Pasithee
- Discovery images of Pasithee by the Canada-France-Hawaii Telescope in December 2001

Discovery
- Discovered by: Scott S. Sheppard David C. Jewitt Jan T. Kleyna
- Discovery site: Mauna Kea Observatory
- Discovery date: 11 December 2001

Designations
- Designation: Jupiter XXXVIII
- Pronunciation: /ˈpæsəθiː/
- Named after: Πασιθέα Pāsithea
- Alternative names: S/2001 J 6
- Adjectives: Pasithean /pəˈsɪθiən/

Orbital characteristics
- Epoch 17 December 2020 (JD 2459200.5)
- Observation arc: 16 years 2017-03-26 (last obs)
- Semi-major axis: 0.1535315 AU (22,967,990 km)
- Eccentricity: 0.2097026
- Orbital period (sidereal): –711.12 d
- Mean anomaly: 71.98760°
- Mean motion: 0° 30^{m} 22.488^{s} / day
- Inclination: 164.72796° (to ecliptic)
- Longitude of ascending node: 49.07994°
- Argument of perihelion: 331.51895°
- Satellite of: Jupiter
- Group: Carme group

Physical characteristics
- Mean diameter: 2 km
- Albedo: 0.04 (assumed)
- Apparent magnitude: 23.2
- Absolute magnitude (H): 16.77 (25 obs)

= Pasithee (moon) =

Moon of Jupiter

Pasithee /ˈpæsəθiː/, also known as Jupiter XXXVIII, is a retrograde irregular satellite of Jupiter. It was discovered by a team of astronomers from the University of Hawaiʻi led by Scott S. Sheppard in 2001, and given the temporary designation S/2001 J 6.

Pasithee is about 2 kilometres in diameter, and orbits Jupiter at an average distance of 23,307,000 km in 711.12 days, at an inclination of 166° to the ecliptic (164° to Jupiter's equator), in a retrograde direction and with an eccentricity of 0.3289.

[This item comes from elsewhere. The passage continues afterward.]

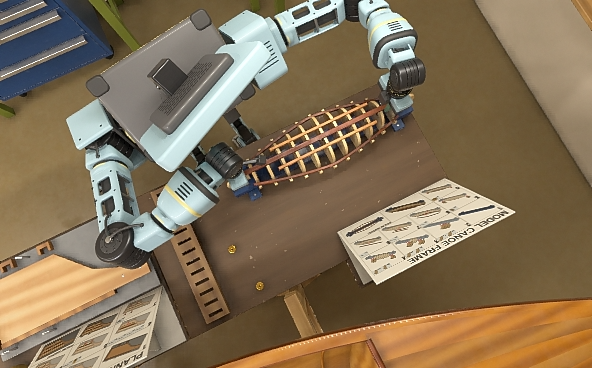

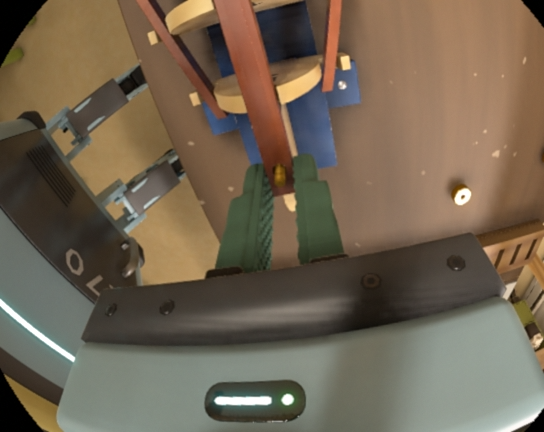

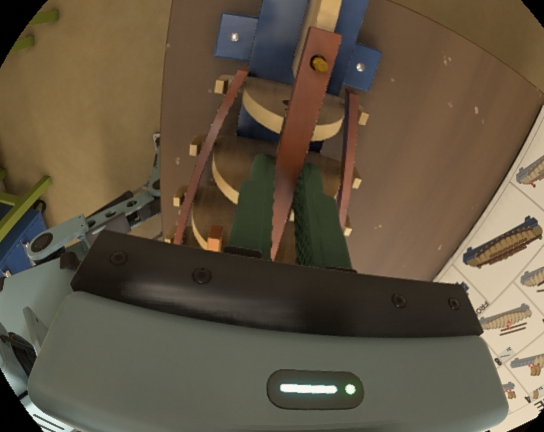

It was named in August 2003 after Pasithee, one of the Charites, goddesses of charm, beauty, nature, human creativity and fertility, daughters of Zeus (Jupiter) by Eurynome. Pasithee, better known as Aglaea, is the spouse of Hypnos (Sleep) and presides over hallucinations and hallucinogens.

It belongs to the Carme group, made up of irregular retrograde moons orbiting Jupiter at a distance ranging between 23 and 24 million km and at an inclination of about 165°.